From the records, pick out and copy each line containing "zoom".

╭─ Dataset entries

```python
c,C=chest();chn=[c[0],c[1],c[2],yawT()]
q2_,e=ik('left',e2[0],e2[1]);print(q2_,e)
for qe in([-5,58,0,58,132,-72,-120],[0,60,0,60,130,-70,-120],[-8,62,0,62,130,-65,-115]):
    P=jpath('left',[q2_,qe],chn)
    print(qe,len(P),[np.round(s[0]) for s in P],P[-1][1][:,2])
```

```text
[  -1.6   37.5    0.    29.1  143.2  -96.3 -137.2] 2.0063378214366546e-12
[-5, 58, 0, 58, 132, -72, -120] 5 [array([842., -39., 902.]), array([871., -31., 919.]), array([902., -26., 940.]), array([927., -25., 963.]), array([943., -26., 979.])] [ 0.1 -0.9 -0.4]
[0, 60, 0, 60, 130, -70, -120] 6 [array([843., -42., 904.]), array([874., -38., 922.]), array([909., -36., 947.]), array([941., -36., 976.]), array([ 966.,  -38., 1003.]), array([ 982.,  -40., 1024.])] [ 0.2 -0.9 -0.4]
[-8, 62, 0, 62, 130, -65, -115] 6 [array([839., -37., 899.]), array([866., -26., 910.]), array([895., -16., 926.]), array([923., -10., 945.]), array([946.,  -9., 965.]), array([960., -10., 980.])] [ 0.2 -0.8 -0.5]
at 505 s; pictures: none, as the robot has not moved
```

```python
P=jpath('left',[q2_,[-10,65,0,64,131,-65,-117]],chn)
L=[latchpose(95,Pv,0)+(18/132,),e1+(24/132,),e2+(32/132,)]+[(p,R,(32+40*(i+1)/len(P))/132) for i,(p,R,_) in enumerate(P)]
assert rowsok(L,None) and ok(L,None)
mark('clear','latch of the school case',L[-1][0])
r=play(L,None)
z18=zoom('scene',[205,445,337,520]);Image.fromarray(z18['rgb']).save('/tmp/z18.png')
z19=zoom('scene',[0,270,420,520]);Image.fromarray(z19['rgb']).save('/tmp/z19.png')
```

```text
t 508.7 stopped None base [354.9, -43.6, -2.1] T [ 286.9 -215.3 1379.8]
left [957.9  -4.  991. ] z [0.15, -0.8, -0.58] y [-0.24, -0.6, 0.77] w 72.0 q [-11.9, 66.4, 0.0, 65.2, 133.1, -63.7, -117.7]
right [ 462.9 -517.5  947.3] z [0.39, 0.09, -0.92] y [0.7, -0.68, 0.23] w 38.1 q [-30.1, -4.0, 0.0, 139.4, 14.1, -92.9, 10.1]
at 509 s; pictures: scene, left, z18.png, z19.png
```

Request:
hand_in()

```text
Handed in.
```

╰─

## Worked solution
z18=zoom('scene',[205,445,337,520]);Image.fromarray(z18['rgb']).save('/tmp/z18.png')
z19=zoom('scene',[0,270,420,520]);Image.fromarray(z19['rgb']).save('/tmp/z19.png')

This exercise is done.